Erdoğan’ın mezbelelik olarak tanımladığı koru gerçekte kendine özgü bir ekosisteme sahip. Issızlığın aksine her gün yüzlerce insanın gezdiği ve ziyaret ettiği bir alan. Erdoğan’ın açıklaması yüzlerce gericiye, ama en başta da medyaya provokasyon için yol gösterdi. Bazı gazeteler yeni bir ‘Gezi’ yaratılmaya çalışıldığı şeklinde haberlere imza atarken, bazıları ise ‘ezan sesi istemiyorlar’ diyerek, ‘gavur’ edebiyatına soyundu. Örneğin Türkiye isimli gerici gazete bariz yönlendirme ile mahalle sakinlerine ‘ezan sesi istemiyoruz’ dedirtti. ‘Ezan sesi duymak istemiyoruz’ başlığıyla çıkan haberin içerisinde “Günlerdir Üsküdar Validebağ’ındaki cami inşaatını engellemeye çalışan provokatörlerin gerçek amacı deşifre oldu” ifadeleri yer aldı.

İmanları yalan, talan ve para

‘Orada ağaç yok’ diyen Üsküdar Belediye Başkanı Hilmi Türkmen ise belediye ekiplerinin söktüğü ağaçların gösterilmesi üzerine ağaçların “eylemciler yüzünden kırıldığını” iddia etti.
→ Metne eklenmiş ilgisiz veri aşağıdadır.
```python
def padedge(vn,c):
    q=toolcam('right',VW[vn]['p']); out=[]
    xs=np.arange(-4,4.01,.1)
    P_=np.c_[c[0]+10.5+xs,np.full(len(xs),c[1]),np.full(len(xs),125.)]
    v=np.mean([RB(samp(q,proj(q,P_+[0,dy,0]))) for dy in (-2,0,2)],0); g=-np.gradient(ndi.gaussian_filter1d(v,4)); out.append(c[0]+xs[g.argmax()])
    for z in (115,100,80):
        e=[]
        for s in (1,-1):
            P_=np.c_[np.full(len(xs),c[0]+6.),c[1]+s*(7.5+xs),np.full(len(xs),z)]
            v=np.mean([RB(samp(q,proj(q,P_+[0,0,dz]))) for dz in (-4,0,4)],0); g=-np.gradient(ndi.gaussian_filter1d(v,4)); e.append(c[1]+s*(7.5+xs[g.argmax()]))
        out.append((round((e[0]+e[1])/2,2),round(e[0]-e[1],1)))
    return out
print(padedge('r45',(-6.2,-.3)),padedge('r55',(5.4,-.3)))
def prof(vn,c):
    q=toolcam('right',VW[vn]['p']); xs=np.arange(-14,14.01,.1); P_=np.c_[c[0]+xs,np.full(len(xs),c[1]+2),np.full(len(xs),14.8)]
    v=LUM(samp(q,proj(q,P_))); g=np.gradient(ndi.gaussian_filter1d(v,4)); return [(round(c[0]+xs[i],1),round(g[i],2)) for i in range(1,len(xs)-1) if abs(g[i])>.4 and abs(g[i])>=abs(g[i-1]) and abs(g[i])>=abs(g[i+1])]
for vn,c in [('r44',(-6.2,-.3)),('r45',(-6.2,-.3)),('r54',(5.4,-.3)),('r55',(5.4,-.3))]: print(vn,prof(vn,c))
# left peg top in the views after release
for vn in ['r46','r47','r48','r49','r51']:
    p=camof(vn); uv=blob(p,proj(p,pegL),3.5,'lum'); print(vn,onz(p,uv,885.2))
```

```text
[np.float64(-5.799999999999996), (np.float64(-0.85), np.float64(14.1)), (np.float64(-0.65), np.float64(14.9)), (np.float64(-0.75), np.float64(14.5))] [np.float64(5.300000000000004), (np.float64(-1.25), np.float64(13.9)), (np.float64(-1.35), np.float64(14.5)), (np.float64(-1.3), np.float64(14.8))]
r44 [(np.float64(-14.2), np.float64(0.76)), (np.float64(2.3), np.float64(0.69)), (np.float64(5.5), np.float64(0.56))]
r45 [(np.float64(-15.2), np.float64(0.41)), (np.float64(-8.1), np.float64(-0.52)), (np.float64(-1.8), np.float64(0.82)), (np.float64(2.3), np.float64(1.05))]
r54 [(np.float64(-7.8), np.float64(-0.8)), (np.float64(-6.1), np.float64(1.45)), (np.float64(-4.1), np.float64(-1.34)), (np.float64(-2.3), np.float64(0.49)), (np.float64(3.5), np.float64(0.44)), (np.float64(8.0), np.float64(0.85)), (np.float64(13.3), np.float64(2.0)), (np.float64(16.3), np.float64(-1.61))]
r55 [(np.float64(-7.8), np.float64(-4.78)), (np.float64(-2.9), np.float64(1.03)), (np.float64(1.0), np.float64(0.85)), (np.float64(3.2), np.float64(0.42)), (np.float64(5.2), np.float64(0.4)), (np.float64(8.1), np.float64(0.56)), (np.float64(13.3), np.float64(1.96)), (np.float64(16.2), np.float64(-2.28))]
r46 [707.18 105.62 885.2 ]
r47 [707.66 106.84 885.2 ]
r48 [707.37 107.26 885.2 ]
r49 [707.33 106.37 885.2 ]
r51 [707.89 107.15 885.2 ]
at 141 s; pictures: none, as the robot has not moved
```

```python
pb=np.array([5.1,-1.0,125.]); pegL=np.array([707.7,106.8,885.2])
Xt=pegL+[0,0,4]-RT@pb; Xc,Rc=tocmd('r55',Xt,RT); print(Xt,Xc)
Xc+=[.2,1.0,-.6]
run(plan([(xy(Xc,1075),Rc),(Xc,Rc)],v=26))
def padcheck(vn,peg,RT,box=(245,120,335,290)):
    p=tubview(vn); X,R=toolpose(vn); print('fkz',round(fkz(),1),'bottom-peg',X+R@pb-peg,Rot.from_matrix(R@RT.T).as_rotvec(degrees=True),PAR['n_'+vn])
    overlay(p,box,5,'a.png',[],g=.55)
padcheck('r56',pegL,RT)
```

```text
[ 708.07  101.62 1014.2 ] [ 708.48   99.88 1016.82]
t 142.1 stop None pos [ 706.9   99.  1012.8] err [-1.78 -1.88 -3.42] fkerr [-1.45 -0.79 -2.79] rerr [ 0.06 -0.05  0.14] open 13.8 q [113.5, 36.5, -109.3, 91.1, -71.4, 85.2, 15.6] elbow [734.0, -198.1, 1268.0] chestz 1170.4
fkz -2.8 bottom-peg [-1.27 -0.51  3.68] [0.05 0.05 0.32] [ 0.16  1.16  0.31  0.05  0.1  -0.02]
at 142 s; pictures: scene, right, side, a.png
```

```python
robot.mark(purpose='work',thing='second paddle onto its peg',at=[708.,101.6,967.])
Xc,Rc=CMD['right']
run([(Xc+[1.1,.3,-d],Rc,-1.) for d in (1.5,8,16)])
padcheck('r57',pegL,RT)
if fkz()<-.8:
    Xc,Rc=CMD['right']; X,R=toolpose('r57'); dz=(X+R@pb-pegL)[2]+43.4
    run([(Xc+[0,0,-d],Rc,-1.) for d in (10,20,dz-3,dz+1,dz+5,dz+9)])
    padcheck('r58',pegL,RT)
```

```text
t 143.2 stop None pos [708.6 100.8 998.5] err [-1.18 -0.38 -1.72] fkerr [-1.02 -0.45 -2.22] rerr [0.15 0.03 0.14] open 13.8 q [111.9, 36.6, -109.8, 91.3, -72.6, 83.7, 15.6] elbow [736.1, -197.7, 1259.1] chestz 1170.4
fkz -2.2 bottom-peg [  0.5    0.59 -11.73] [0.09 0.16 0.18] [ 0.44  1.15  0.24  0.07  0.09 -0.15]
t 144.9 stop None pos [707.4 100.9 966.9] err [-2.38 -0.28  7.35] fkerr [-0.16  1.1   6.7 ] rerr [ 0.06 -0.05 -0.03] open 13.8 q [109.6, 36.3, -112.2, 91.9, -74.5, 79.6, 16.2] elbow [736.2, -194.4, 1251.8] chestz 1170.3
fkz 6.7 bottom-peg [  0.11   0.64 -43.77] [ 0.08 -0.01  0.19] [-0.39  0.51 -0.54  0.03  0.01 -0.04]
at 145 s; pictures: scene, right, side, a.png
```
Aynı belediye başkanı bu açıklamasında birkaç gün önce de mahkeme kararına saygılı olacaklarını söylemişti. Ancak, fetih siyaseti gereği, mahkemenin ikinci uyarısı olan “inşaata devam edilemez” ifadelerine rağmen fiili olarak ‘acele’ talan politikasını devam ettirdi.

Bahsedilen keyfiyet ise ülkede yıllardır işleyen bir durum. Sermaye gölgesinden faydalanamadığı ağacı kestiği gibi işine gelmeyen mahkeme kararını da dikkate almıyor. Sermayenin sınırsız keyfiyetini sadece emekçiler durdurabiliyor. Kadını erkeği ile işçiler emekçiler ve gençler kimi zaman iş makinelerinin önüne geçerek kimi zaman ellerine sopalar alarak şirketlerin paralı güvenliklerine ve jandarmaya karşı direnişe geçiyor. Örgütlenerek sermayenin yağmasına karşı çıkanlar Artvin’den İstanbul’a kadar sermayenin hizmetindeki kolluğun terörüne maruz kalıyorlar.

Korkuları bir kez daha görüldü

Bir kez daha Validebağ’da görüldüğü üzere pervasız bir gericiliğin hüküm sürdüğü ülkede, tek bir ağacın kıyımını durdurabilmek için dahi büyük bedeller ödemek gerekiyor. Mücadele her zaman başarıya ulaşamasa da direniş egemenlerin gözünü korkutmaya devam ediyor. Bunun içindir ki hemen hemen her gün ‘Geziciler komplo peşinde’ diyorlar. Çevre kıyımlarının sonucu olarak şehrin bitmeye yüz tutan suyu için dahi ‘Geziciler muslukları açıp hükümeti zora sokmayı planlıyor’ diyebilmek sadece emekçilerin biriken öfkesinden duyulan korkuya işaret ediyor.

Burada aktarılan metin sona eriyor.